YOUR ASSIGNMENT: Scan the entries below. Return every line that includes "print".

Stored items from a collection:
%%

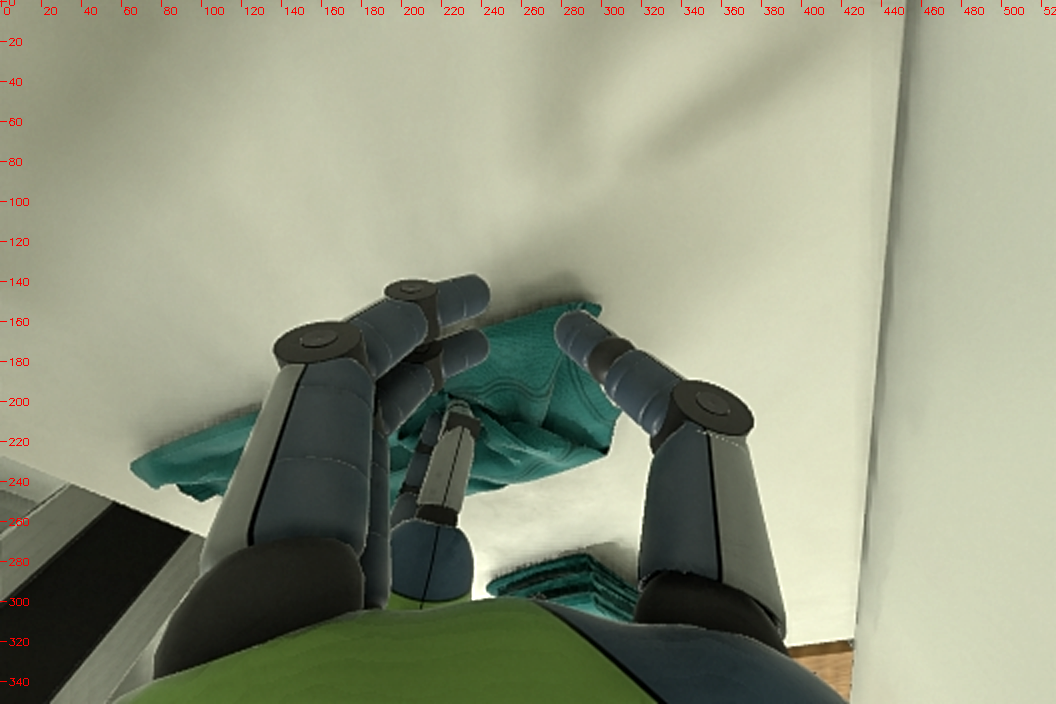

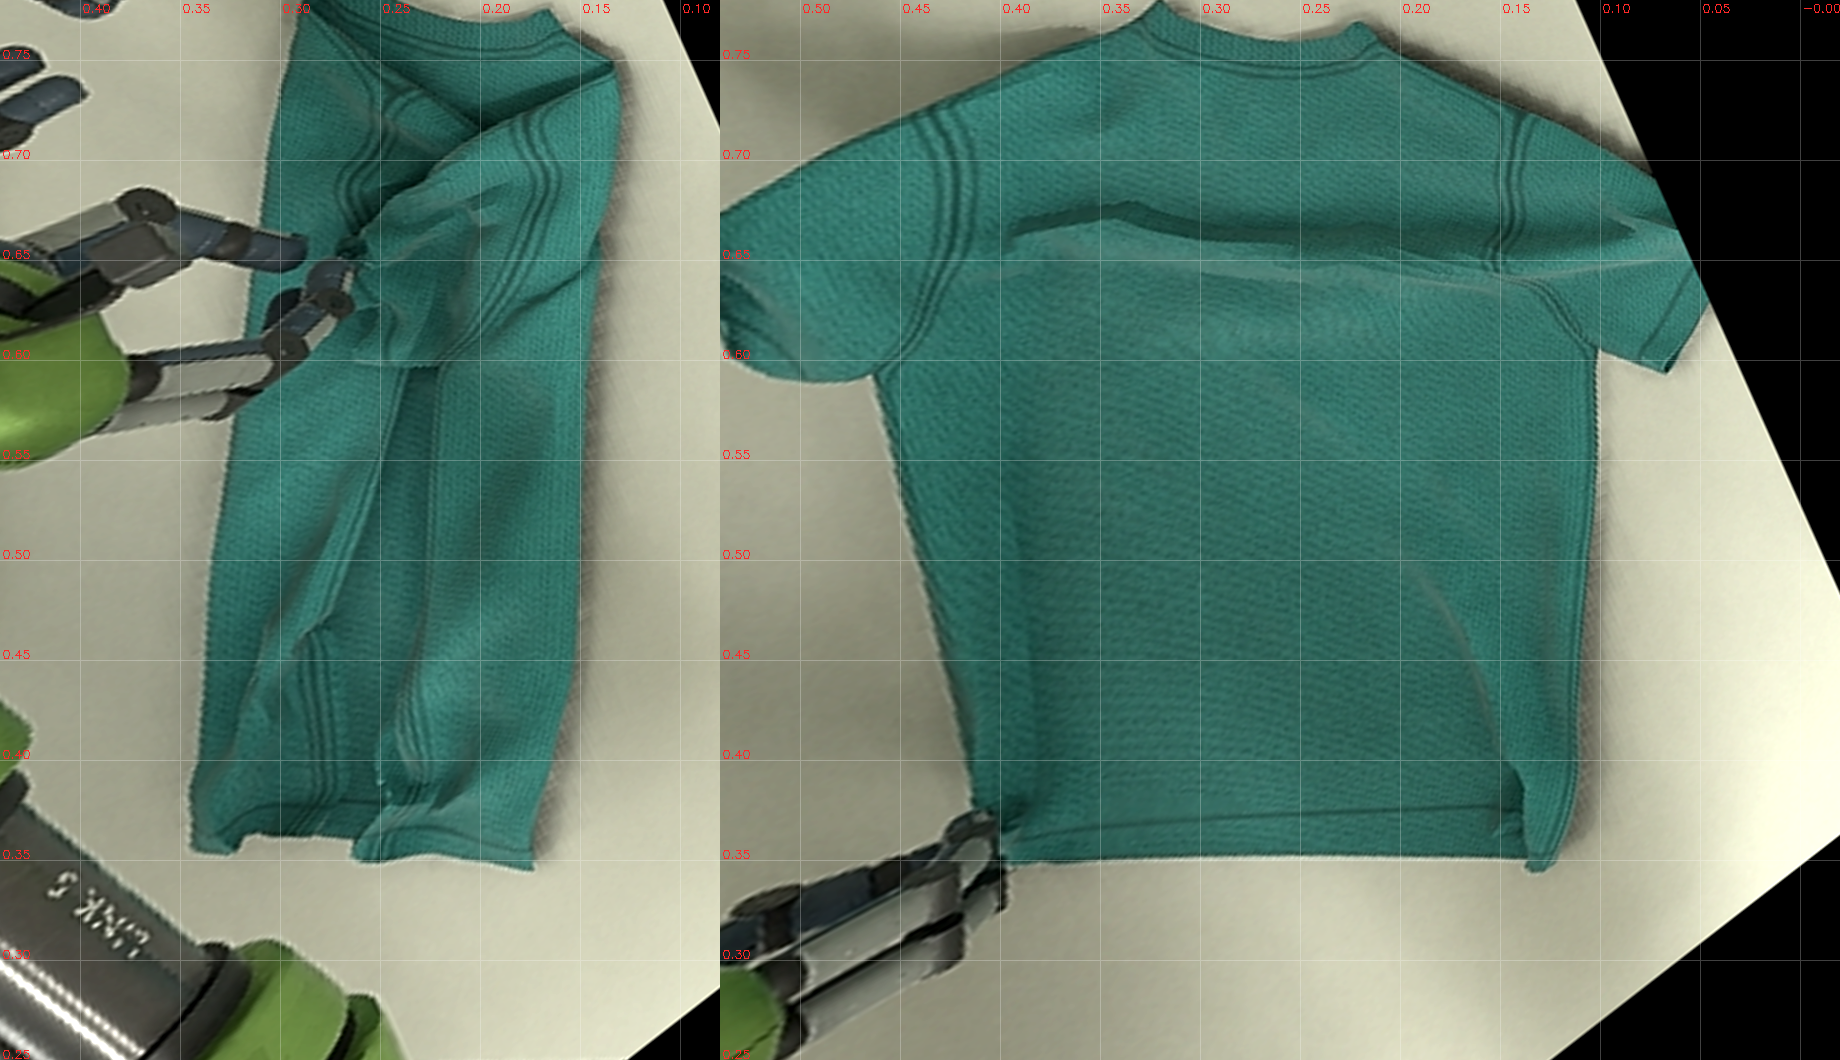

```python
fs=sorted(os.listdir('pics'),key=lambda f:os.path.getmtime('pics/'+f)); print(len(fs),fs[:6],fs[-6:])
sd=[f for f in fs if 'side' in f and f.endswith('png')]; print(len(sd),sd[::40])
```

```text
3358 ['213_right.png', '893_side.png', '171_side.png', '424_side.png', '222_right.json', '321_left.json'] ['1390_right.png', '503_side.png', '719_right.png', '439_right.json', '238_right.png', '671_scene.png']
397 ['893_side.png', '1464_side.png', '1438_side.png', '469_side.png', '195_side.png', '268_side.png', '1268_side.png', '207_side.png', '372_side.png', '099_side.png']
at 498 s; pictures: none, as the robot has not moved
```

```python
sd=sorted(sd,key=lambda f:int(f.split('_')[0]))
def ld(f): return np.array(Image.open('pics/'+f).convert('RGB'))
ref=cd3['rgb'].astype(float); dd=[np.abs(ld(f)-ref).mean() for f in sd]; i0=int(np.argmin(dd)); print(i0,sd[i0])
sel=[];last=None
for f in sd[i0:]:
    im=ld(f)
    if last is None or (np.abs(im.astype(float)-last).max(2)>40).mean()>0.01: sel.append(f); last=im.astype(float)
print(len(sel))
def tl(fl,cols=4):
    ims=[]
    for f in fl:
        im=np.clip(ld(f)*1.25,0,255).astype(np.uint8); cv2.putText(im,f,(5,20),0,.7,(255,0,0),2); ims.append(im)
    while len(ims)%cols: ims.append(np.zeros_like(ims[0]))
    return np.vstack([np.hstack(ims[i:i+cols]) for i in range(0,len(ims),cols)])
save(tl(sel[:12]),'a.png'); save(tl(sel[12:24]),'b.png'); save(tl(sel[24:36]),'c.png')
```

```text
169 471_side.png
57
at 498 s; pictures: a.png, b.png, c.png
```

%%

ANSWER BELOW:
fs=sorted(os.listdir('pics'),key=lambda f:os.path.getmtime('pics/'+f)); print(len(fs),fs[:6],fs[-6:])
sd=[f for f in fs if 'side' in f and f.endswith('png')]; print(len(sd),sd[::40])
ref=cd3['rgb'].astype(float); dd=[np.abs(ld(f)-ref).mean() for f in sd]; i0=int(np.argmin(dd)); print(i0,sd[i0])
print(len(sel))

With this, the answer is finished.